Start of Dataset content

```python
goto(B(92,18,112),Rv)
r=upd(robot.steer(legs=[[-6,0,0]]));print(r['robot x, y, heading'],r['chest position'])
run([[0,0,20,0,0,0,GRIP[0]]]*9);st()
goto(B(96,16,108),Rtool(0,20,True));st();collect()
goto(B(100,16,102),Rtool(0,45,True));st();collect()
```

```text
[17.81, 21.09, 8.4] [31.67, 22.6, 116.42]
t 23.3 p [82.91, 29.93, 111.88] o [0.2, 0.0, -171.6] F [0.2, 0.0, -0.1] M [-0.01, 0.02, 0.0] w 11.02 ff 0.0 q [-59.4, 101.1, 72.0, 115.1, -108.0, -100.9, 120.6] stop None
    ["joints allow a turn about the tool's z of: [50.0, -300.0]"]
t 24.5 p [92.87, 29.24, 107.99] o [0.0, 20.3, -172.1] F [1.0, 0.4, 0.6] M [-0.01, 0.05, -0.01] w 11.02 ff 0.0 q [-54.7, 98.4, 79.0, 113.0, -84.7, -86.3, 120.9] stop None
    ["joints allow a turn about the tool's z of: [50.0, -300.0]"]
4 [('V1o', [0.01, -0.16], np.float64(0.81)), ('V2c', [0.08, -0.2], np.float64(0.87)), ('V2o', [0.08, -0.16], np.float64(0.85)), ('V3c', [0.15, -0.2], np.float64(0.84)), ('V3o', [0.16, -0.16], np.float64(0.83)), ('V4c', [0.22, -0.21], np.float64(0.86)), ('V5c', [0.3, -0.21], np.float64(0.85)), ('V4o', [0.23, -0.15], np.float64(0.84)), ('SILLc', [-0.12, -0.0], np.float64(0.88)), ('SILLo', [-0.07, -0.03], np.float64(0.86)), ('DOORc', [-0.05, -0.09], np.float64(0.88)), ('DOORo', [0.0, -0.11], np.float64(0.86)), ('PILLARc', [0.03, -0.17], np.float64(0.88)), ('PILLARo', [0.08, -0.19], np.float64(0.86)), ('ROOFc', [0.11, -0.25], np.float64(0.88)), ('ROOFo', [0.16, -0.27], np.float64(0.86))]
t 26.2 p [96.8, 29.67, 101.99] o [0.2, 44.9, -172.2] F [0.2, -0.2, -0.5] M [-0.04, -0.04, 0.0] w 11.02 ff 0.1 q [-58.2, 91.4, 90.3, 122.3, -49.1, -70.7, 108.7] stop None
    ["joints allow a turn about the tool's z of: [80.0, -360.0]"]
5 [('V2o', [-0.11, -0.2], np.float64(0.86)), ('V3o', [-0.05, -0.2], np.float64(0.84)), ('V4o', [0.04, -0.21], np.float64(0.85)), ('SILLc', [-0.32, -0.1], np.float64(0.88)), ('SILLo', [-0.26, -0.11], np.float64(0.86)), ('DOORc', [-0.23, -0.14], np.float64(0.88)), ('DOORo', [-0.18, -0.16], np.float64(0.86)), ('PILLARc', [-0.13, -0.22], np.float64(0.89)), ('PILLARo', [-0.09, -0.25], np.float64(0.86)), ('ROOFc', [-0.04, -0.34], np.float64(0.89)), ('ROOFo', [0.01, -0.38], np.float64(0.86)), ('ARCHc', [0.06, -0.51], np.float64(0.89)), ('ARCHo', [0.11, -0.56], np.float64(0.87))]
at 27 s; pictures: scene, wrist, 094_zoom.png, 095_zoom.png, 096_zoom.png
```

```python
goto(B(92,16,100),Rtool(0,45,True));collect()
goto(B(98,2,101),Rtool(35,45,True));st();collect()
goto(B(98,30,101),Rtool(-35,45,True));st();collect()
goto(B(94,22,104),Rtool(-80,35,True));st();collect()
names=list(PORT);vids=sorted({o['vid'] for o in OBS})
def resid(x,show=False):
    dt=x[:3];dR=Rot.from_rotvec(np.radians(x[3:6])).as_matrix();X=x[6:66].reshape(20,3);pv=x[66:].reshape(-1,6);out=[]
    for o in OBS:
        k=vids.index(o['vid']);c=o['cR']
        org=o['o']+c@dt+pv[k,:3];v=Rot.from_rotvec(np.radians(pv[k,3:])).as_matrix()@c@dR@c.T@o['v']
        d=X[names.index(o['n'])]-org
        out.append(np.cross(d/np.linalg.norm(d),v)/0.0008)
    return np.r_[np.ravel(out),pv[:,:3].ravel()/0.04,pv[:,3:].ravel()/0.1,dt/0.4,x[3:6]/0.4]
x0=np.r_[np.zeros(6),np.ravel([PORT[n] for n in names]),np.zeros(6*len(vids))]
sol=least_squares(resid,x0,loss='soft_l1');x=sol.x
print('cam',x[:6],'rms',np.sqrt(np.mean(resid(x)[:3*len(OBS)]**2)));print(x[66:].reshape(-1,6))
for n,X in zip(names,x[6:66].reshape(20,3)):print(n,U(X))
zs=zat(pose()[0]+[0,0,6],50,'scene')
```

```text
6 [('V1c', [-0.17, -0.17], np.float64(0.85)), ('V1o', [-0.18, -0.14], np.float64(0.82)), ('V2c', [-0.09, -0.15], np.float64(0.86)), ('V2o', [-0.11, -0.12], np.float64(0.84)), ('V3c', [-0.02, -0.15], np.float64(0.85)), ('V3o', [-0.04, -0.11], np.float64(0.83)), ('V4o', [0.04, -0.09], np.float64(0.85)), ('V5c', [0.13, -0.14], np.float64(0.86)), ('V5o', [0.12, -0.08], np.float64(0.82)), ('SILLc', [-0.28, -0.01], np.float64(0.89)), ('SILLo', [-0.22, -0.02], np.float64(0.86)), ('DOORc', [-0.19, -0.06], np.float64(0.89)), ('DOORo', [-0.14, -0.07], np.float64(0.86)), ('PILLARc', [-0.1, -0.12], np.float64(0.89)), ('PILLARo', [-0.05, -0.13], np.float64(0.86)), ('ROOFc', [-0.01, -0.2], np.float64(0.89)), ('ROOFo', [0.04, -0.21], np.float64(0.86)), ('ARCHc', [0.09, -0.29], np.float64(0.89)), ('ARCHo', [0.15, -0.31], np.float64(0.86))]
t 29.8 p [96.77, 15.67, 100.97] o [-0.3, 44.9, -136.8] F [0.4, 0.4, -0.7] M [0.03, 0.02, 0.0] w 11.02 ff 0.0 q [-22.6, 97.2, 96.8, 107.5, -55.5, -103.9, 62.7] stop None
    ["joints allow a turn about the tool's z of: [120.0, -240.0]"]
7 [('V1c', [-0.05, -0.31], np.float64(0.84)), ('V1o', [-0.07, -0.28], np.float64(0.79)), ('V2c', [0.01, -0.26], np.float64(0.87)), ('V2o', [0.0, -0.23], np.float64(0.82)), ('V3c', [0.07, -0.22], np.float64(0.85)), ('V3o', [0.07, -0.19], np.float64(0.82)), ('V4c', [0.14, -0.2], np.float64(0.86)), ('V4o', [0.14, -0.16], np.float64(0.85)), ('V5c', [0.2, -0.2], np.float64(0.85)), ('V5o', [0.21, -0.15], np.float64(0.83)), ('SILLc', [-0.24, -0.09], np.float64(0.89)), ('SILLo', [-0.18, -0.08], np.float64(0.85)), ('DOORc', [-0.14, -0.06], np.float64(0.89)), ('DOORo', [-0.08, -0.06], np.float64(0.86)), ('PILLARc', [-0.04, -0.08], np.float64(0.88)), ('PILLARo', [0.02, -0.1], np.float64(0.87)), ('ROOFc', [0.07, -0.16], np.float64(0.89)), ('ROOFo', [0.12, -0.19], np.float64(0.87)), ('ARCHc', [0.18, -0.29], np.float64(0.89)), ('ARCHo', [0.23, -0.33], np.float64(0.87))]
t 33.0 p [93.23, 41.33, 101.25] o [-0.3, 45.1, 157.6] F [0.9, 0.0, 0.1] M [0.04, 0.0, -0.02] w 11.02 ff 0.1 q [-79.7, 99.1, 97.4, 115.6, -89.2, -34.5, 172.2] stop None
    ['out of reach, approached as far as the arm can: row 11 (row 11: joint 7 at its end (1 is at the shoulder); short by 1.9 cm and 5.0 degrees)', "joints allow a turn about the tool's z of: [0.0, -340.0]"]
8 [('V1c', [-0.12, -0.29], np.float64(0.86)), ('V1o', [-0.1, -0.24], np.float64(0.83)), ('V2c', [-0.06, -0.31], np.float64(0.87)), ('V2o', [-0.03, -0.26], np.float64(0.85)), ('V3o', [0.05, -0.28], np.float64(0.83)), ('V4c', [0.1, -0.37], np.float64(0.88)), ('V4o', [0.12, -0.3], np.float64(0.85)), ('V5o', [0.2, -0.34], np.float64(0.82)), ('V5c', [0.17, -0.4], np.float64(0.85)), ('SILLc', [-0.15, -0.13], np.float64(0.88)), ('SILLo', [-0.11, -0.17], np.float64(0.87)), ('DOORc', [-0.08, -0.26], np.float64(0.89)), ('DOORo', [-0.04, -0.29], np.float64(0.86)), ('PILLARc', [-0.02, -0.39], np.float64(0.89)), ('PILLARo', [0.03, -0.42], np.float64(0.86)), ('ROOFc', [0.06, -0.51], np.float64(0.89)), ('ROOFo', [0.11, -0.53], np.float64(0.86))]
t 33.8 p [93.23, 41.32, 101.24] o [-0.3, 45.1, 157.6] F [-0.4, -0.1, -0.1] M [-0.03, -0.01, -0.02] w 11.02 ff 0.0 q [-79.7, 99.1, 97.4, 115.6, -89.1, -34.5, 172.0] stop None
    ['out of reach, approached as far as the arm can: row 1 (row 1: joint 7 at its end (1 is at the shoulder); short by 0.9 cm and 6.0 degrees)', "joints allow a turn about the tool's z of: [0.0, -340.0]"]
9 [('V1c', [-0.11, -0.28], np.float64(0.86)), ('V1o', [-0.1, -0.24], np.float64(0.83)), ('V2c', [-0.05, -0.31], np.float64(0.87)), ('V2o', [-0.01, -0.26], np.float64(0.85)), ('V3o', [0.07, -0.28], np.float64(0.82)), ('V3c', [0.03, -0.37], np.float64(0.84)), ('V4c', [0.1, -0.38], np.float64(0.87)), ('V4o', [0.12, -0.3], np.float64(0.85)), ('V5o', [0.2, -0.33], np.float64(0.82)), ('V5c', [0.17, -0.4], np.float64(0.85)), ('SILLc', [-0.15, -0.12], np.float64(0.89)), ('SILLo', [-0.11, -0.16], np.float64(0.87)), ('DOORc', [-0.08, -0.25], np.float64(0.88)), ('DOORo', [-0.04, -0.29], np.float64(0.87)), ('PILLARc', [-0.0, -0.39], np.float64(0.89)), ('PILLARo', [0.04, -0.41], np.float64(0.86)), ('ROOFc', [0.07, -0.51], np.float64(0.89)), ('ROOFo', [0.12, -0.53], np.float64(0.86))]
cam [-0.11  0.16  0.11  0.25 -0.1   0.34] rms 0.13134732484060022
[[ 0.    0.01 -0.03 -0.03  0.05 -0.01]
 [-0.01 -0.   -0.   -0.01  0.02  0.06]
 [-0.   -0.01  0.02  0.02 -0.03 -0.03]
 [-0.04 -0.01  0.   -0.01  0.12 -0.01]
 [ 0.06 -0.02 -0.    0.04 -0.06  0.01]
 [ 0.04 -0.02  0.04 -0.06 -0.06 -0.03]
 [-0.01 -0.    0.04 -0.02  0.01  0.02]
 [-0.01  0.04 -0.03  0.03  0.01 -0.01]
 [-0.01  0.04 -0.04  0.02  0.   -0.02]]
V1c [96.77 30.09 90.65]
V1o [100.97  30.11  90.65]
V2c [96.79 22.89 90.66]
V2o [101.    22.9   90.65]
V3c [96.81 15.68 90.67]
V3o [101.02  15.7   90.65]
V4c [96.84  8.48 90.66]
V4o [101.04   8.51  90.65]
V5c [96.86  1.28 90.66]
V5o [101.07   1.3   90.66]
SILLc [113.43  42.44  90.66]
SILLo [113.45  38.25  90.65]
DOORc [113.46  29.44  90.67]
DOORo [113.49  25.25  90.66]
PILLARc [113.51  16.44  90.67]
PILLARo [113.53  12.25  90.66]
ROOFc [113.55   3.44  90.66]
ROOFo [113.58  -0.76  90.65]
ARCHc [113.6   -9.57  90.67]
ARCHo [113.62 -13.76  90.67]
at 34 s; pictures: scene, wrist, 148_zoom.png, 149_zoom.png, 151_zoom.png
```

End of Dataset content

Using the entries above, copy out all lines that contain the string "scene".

at 27 s; pictures: scene, wrist, 094_zoom.png, 095_zoom.png, 096_zoom.png
zs=zat(pose()[0]+[0,0,6],50,'scene')
at 34 s; pictures: scene, wrist, 148_zoom.png, 149_zoom.png, 151_zoom.png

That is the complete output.